Fair Lawn will miss 600 jobs, sweet aromas as Nabisco closes Oreos plant
The sweet smell of baked goods that has wafted over Fair Lawn since the Nabisco plant opened in 1958 will fade away this summer when the plant is shut down.
Mondelēz International on Thursday told the 600 employees at the facility along Route 208 that a final decision was made to shut it down. They also will close an 80-year-old plant in Atlanta in order to consolidate its east coast operations to a single facility in Richmond, Virginia. Plants in Illinois and Oregon will remain open.
Employees and their union were first notified in November that closing the plant was under consideration. The closure will happen in a phased approach with production ramped down and a complete shutdown sometime over the summer, spokeswoman Laurie M. Guzzinati told New Jersey 101.5.
Guzzinati said that the decision was not made because of any unfriendly business climate in New Jersey.
"We still have a very strong commitment to New Jersey," Guzzinati said noting that Mondelēz's North American headquarters remains in East Hanover, where 1,500 are employed.
She said the Fair Lawn closure was not an easy decision to make.
"As we think about the future of snacking and consumer trends and capabilities for us those sites from both a geographical perspective we see an opportunity to bring things together in a single east coast hub," Guzzinati said. "As we look at the capabilities and infrastructure they are significantly outdated in both Fair Lawn and Atlanta. From a business perspective it made sound business sense to think about bringing together the east coast owned and operated footprint in Richmond."

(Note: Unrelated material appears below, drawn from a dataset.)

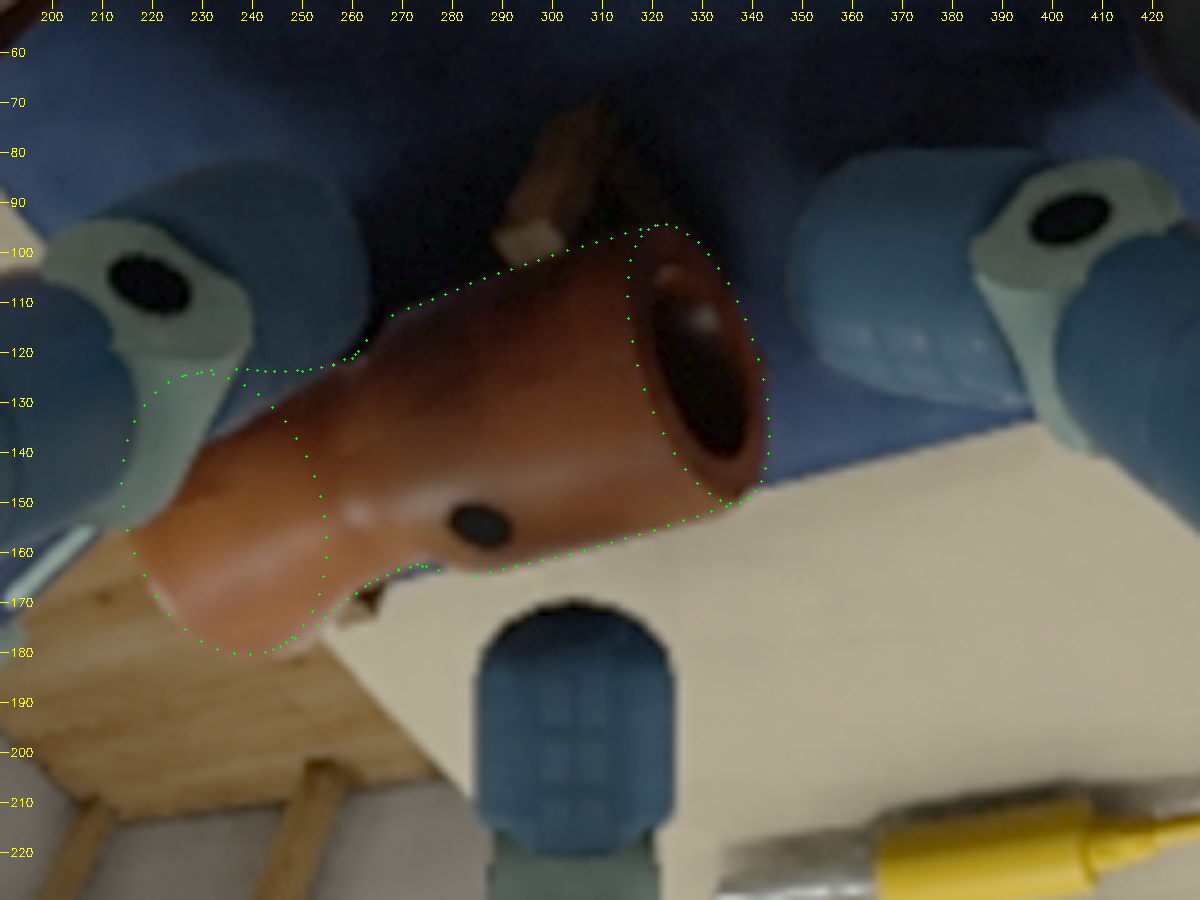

Production of Oreos will be moved to Richmond. Teddy Grahams and Lorna Doones were also among the snacks made in Fair Lawn.

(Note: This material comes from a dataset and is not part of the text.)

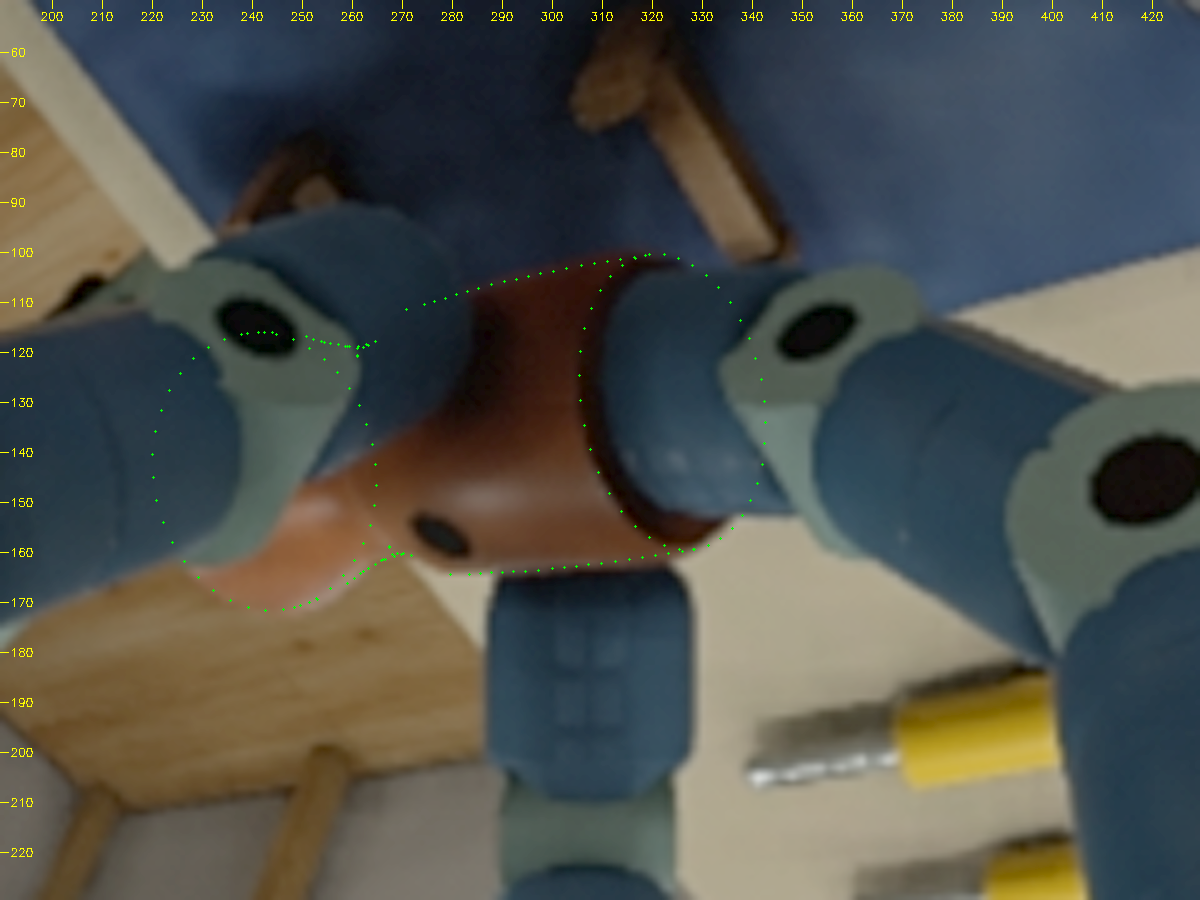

Salaried employees will receive severance and other benefits, including outplacement services and transition support, according to Guzzinati. Transition support for hourly employees, including severance and other benefits, are subject to agreements to be agreed upon with their union.
During his Friday coronavirus briefing, Gov. Phil Murphy said he was not pleased with the decision or the way Mondelēz has handled the situation.
"Not happy about this whatsoever and I don't like the way they're doing it. We had a lot of deliberations with these folks. There's hundreds of labor union folk who are going to be impacted by this," Murphy said.
Fair Lawn Mayor Kurt Peluso said the community will miss the sweet aromas, which have been a constant for him since childhood, as well as the jobs when the plant closes.
"I'm heartbroken for all those employees who have really been working hard during COVID-19 putting their health at risk, increasing production and the reward they get is a pink slip saying they're no longer going to be employed there," Peluso told New Jersey 101.5.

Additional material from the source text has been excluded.